Berman & Asbel, LLP

Share mis-valuation results in 2 years of probate litigation

The widow and estate of former president of the nation's oldest theme park, Indiana's Holiday World & Splashin' Safari, won a major victory after two years of probate litigation over the valuation of shares in the small business. A judge has ruled that the president of Koch Development Co. ("KDC"), the family-owned company that owns the park, improperly valued the widow's shares in a way that cost her more than $5.2 million and majority ownership of the business.

According to court records, the widow's husband was president of KDC until his death in June 2010. A shareholder agreement between the husband, his brother and his sister specified that, should any of the siblings die, the company would purchase that person's shares. The agreement stipulated that the company had to do so within 180 days of the death, or her husband's brother would himself buy the shares himself under certain terms.

When the former president died, the widow, who was acting as her husband's personal representative in probate, duly offered her deceased husband's shares to the company for purchase. Despite 180 days specified in the shareholder agreement, the company didn't offer to buy the shares until December 2010.

Worse yet, her husband's brother, who had taken over as president of theme park, of valued the shares at $26.8 million, and offered terms that were completely inconsistent with those in the shareholder agreement. The widow and estate valued the shares at more than $32 million and rejected the president's offer.

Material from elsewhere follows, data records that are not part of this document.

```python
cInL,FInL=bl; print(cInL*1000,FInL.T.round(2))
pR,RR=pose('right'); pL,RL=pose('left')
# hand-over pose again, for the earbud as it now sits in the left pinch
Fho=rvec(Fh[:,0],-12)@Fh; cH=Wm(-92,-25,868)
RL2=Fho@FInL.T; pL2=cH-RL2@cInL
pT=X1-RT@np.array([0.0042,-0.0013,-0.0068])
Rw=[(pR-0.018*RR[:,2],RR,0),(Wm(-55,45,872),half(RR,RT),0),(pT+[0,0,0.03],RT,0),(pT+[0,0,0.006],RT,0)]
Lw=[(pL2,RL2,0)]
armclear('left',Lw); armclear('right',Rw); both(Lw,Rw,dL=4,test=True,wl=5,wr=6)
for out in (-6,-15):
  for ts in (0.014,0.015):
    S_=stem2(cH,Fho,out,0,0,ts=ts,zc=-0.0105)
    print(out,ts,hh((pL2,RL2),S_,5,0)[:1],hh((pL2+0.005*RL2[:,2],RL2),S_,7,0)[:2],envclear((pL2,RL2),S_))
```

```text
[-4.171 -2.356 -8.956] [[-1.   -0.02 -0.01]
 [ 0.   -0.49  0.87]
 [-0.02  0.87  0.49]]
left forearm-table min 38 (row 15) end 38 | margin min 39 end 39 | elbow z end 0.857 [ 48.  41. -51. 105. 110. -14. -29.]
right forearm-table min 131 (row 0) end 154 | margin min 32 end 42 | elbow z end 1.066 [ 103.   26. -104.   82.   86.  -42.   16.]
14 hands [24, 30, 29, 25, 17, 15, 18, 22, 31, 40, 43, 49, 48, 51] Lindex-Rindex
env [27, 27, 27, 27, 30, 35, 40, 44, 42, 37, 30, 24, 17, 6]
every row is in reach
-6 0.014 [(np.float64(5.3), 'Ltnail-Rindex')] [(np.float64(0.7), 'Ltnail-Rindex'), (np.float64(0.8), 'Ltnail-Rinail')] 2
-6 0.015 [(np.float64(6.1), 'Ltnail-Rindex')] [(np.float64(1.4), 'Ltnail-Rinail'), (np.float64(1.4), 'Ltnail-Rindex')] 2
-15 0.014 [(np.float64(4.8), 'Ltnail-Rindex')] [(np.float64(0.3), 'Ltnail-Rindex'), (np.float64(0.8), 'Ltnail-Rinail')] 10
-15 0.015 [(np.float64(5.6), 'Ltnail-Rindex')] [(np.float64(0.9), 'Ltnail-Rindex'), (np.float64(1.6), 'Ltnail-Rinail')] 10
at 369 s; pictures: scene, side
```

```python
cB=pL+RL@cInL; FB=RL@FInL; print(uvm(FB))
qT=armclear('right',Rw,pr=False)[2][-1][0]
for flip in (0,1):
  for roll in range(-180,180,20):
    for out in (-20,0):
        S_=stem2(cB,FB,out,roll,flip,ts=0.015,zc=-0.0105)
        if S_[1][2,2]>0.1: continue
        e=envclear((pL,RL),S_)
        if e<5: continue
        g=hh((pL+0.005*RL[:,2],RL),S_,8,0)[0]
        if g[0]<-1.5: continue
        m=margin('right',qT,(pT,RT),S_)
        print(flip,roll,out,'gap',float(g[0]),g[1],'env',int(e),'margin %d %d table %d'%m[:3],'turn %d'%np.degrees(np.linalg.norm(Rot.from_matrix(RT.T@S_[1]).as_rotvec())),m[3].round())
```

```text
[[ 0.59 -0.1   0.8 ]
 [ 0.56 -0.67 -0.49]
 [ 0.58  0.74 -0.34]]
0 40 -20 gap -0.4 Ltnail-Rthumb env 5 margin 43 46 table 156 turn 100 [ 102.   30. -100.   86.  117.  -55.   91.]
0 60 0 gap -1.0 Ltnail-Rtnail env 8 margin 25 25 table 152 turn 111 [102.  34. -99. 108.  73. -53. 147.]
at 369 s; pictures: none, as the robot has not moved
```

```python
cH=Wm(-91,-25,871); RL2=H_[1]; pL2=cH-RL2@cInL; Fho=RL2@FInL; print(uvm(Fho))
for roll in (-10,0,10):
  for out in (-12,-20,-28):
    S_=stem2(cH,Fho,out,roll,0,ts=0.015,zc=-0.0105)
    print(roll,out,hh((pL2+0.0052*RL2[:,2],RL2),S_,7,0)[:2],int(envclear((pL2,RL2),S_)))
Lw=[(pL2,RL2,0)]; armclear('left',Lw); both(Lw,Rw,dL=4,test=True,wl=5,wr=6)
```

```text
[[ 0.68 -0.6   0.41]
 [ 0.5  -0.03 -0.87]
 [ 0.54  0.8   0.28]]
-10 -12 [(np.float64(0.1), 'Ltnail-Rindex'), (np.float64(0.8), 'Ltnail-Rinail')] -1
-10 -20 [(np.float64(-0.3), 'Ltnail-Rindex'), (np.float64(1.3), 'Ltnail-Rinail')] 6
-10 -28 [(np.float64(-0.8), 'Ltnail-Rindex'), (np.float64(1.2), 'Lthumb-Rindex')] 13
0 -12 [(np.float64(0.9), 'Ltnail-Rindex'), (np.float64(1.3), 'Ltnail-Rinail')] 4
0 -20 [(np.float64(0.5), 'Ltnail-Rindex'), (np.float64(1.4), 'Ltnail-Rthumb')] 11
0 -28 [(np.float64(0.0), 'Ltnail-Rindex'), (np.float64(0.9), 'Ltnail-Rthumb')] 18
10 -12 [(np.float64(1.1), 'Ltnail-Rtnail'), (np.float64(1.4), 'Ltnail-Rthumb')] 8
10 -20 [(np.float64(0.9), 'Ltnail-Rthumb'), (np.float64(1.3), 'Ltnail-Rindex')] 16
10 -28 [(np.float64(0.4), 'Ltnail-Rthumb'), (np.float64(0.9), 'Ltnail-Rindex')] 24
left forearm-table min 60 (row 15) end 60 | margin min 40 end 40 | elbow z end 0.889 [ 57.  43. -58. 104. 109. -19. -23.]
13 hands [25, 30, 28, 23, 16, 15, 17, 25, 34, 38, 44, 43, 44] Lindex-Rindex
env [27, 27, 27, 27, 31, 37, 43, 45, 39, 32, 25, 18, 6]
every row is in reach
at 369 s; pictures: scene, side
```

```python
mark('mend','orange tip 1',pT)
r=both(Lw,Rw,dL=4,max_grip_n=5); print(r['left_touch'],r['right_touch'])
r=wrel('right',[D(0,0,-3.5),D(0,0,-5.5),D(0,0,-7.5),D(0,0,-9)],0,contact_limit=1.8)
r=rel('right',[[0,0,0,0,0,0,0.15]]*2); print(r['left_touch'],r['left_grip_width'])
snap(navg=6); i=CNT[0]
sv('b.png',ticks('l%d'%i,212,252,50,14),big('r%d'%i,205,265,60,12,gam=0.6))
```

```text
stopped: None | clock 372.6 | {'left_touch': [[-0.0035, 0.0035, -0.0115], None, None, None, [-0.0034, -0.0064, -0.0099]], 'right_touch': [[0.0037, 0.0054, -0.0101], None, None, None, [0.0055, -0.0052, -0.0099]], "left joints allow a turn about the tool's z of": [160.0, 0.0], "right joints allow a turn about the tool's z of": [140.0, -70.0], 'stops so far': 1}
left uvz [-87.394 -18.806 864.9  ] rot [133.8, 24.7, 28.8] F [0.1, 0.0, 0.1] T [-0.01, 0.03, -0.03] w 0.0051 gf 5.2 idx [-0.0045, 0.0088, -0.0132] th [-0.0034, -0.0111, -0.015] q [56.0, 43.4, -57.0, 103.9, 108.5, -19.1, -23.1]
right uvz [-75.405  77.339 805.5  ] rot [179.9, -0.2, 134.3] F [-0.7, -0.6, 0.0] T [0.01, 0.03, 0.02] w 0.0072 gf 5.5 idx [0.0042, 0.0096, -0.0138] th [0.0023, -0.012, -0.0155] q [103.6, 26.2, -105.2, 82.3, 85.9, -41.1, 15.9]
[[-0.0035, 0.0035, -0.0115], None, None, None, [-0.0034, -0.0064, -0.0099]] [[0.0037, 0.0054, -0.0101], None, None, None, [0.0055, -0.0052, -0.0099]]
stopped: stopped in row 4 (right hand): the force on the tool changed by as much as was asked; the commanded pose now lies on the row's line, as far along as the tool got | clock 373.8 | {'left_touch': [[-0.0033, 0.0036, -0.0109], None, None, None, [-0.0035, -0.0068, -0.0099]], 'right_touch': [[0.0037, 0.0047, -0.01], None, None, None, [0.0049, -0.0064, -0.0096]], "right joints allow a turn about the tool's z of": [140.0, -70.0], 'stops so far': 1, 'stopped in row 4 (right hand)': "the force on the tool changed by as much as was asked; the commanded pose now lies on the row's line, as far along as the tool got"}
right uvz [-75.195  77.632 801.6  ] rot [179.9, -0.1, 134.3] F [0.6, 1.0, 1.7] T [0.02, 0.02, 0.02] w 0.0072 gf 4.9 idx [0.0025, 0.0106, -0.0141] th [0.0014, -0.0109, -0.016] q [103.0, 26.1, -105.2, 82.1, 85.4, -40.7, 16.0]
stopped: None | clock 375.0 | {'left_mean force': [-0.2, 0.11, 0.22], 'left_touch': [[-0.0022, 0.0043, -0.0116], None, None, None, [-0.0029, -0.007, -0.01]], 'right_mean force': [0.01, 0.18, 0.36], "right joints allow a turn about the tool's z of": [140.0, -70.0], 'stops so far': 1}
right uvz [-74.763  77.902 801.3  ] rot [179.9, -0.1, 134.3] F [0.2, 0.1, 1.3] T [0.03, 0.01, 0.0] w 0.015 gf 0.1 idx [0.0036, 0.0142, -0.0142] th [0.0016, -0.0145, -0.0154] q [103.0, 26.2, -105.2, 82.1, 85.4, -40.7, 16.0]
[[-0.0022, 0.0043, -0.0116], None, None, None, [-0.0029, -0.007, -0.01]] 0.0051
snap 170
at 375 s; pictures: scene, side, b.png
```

She and the estate filed suit against the new president and KDC in January 2011, arguing that the share price should have been determined based on decisions made during certain shareholder meetings and a prior sale of shares between the brothers. The new president calculated their value as a percentage of park income and set the valuation date at Dec. 1, 2009, instead of the transaction date, which is customary.

The court ruled that the shares had indeed been misvalued, and furthermore that the company and its new president had made "no effort to comply" with the agreement. As a result, he ruled, the widow and the estate now have no obligation to sell the stock to the company or her husband's brother. Finding herself now the majority shareholder of theme park, she fired her brother in law, naming the former general manager as president and taking the title of vice president for herself.

Holiday World & Splashin' Safari, once known as Santa Claus Land, was founded in 1946 and still remains a top tourist destination.